Here, it is a disadvantage that this complicated type of roller-mounted pressure piece requires a large amount of radial and axial installation space. Furthermore, a large number of individual components are required which make the installation of the entire pressure piece unit difficult.

SUMMARY OF THE INVENTION

Proceeding from the disadvantages of the known prior art, it is therefore an object of the invention to provide a pressure piece of the generic type for a rack and pinion steering mechanism, which pressure piece can be manufactured relatively simply.

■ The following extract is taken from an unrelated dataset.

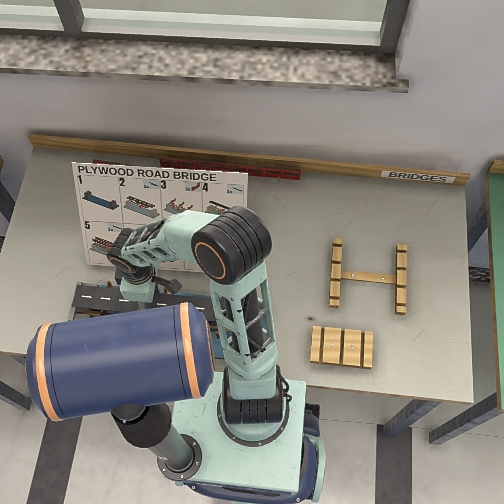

According to the invention, this object is achieved in accordance with the characterizing part of claim 1 in conjunction with its preamble, in that the pressure piece has two bearing faces which lie opposite one another and are inclined with respect to one another, at least in each case one axial roller bearing with in each case two runner plates and a rolling body set situated between them being arranged in the bearing faces of the pressure piece which lie opposite one another, one runner plate of said axial roller bearing being held fixedly in the pressure piece so as to rotate with it, and the other rotatable runner plate of said axial roller bearing extending inclined at a defined angle with respect to the bearing face of the rack, with the result that a point of contact is formed between the bearing face of the rack and the rotatable runner plate.

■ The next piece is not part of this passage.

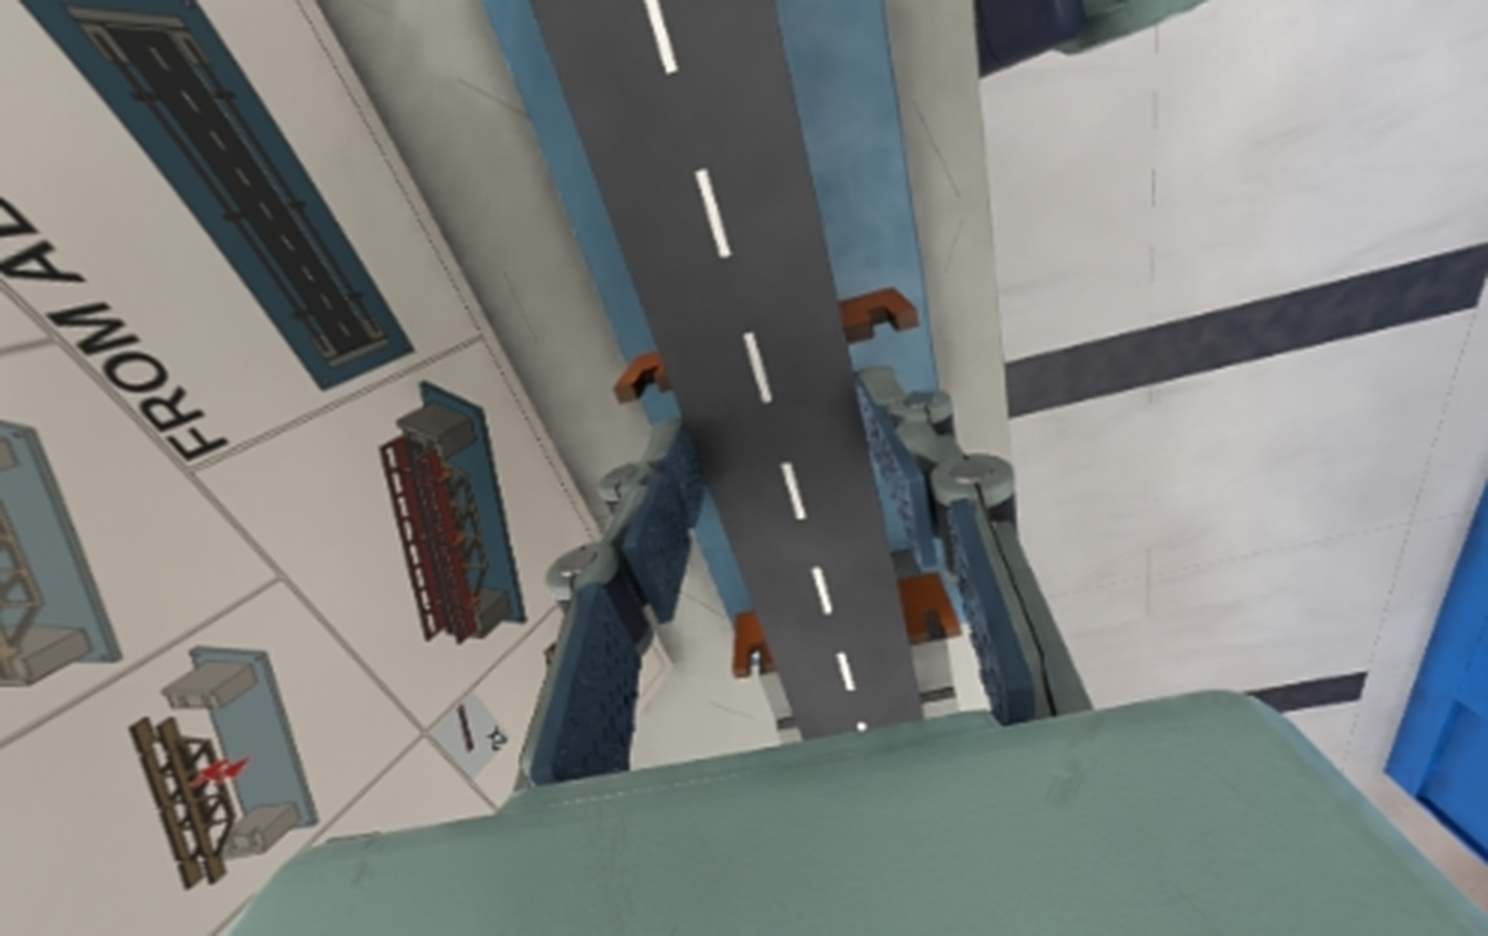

The advantage of the solution according to the invention lies, in particular, in the fact that, in order to reduce the friction between the pressure piece and the rack, their design does not have to be changed. It is necessary only to use axial roller bearings in the inclined bearing faces of the pressure pieces which are known per se. Axial roller bearings of this type are available in a wide variety of design variants in different generic types and shapes, as an inexpensive bought-in part. A further advantage of the realization of the rolling friction which is known per se between the pressure piece and the rack consists in that, in comparison with the special designs according to the known prior art, a considerable amount of installation space can be saved. As a result of this, the rack and pinion steering systems according to the invention can be manufactured more inexpensively and more simply.

Further advantageous design variants of the invention are described in claims 2 to 16.

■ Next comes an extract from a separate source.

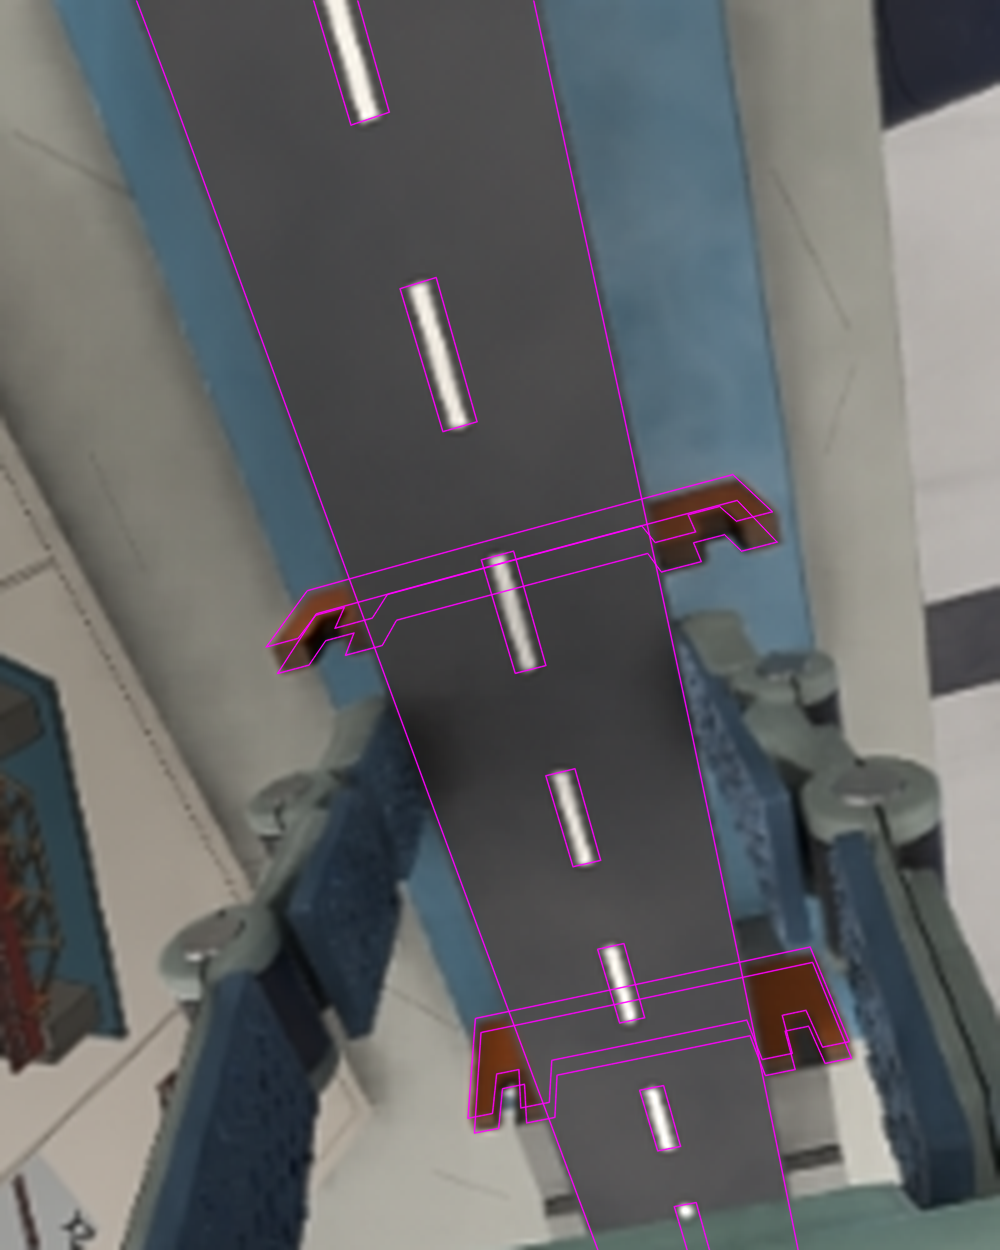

In accordance with claim 2, there is provision for the rack to have a Y-shaped profile. A particularly stable connection between the pressure piece and the rack is realized by this profile of the rack.

It is apparent from claim 3 that the rotatable runner plate is of spherical cap configuration and its convex spherical cap face is in punctiform contact with the bearing face of the rack.

According to other features of the invention in accordance with claims 4 and 5, the axial roller bearing is to be a ball bearing or a needle bearing.

According to a further additional feature in accordance with claim 6, that runner plate of the ball bearing which is arranged fixedly in terms of rotation in the pressure piece is to be configured as a sleeve which engages around the runner plate of spherical cap configuration with its edge.

It is apparent from claim 7 that the axial roller bearing is configured as an axial angular contact needle bearing, the bearing needles of which are guided in a cage.

According to another additional feature in accordance with claim 8, the rotatable runner plate of the ball bearing is to be of mushroom-shaped configuration with a stem and a convex spherical cap face, the stem being accommodated by a sleeve, the needle ring of which surrounds the stem.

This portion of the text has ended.